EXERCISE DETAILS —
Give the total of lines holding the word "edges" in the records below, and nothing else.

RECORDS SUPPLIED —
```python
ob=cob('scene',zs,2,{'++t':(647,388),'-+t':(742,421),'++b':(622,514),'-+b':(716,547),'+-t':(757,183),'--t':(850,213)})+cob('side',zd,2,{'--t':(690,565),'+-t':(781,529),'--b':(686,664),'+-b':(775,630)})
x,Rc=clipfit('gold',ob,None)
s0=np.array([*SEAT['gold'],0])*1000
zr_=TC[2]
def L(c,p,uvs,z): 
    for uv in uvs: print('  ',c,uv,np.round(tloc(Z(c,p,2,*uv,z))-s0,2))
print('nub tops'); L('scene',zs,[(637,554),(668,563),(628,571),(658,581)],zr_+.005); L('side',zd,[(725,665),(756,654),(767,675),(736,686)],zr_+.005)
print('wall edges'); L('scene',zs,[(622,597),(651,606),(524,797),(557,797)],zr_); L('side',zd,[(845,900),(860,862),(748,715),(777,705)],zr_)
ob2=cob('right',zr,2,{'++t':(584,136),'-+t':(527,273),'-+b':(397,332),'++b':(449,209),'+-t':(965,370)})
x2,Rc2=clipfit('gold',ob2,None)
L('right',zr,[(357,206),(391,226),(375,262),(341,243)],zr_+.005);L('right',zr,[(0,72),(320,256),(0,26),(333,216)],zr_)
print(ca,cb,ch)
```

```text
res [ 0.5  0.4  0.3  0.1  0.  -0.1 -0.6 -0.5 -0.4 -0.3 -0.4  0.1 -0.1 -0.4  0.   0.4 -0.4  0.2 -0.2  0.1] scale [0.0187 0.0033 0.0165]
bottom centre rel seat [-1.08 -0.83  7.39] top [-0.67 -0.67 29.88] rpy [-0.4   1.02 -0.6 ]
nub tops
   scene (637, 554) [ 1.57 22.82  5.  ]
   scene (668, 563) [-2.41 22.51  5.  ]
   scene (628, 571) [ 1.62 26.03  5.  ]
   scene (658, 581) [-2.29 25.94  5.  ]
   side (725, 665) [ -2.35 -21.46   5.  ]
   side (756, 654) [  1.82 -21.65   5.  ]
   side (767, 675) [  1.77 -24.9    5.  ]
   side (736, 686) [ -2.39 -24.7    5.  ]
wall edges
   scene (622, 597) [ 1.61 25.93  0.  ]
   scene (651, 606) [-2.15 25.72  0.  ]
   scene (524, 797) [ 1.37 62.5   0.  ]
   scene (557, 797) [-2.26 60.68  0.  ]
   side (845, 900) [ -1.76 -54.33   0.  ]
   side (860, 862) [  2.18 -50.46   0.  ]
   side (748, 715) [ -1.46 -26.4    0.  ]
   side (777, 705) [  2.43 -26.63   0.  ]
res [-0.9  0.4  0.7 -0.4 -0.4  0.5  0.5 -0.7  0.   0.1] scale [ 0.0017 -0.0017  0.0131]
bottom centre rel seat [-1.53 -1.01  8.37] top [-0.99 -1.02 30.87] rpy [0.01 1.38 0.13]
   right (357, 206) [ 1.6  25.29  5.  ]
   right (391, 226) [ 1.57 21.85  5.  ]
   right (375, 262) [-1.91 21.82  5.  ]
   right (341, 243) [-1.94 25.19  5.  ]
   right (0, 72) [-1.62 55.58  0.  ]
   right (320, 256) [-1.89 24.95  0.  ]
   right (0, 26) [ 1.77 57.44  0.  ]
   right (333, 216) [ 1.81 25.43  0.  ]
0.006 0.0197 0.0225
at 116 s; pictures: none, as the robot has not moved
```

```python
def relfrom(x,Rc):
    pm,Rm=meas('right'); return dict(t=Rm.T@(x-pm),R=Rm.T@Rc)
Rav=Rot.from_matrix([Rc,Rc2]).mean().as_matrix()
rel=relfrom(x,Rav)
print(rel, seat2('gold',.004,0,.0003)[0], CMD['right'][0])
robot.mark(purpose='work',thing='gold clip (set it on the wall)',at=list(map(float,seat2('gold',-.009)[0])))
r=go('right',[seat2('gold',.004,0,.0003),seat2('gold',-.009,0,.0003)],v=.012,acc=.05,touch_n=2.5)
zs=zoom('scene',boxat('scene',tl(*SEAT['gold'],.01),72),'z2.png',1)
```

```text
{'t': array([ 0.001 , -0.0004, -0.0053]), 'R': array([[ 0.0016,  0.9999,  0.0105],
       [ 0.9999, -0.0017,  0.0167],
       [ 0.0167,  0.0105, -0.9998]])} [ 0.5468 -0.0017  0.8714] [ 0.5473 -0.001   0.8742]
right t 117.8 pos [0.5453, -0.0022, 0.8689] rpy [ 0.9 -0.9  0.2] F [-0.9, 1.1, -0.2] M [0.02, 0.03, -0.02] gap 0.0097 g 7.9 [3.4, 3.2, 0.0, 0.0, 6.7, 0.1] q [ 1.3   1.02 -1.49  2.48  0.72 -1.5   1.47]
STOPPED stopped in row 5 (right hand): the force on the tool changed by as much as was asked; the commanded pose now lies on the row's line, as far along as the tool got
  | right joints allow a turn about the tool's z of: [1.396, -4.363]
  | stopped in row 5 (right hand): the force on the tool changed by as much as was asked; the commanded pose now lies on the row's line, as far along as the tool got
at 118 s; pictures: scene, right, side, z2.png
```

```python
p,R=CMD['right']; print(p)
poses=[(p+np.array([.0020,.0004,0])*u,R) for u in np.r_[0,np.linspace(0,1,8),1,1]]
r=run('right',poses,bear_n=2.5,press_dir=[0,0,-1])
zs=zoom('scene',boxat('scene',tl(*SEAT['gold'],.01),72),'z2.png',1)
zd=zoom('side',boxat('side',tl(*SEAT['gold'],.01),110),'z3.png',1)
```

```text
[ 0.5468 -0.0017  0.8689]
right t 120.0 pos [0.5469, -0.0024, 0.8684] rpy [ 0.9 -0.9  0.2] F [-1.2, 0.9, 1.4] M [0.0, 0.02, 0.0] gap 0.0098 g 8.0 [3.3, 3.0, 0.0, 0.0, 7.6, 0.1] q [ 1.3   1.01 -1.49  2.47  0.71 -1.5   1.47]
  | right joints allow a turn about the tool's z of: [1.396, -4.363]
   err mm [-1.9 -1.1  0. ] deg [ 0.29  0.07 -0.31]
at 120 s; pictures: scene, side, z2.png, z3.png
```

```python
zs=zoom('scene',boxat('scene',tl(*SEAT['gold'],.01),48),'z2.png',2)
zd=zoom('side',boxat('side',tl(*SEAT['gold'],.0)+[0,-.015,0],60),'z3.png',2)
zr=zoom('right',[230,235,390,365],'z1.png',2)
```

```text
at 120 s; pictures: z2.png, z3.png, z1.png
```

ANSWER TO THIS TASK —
2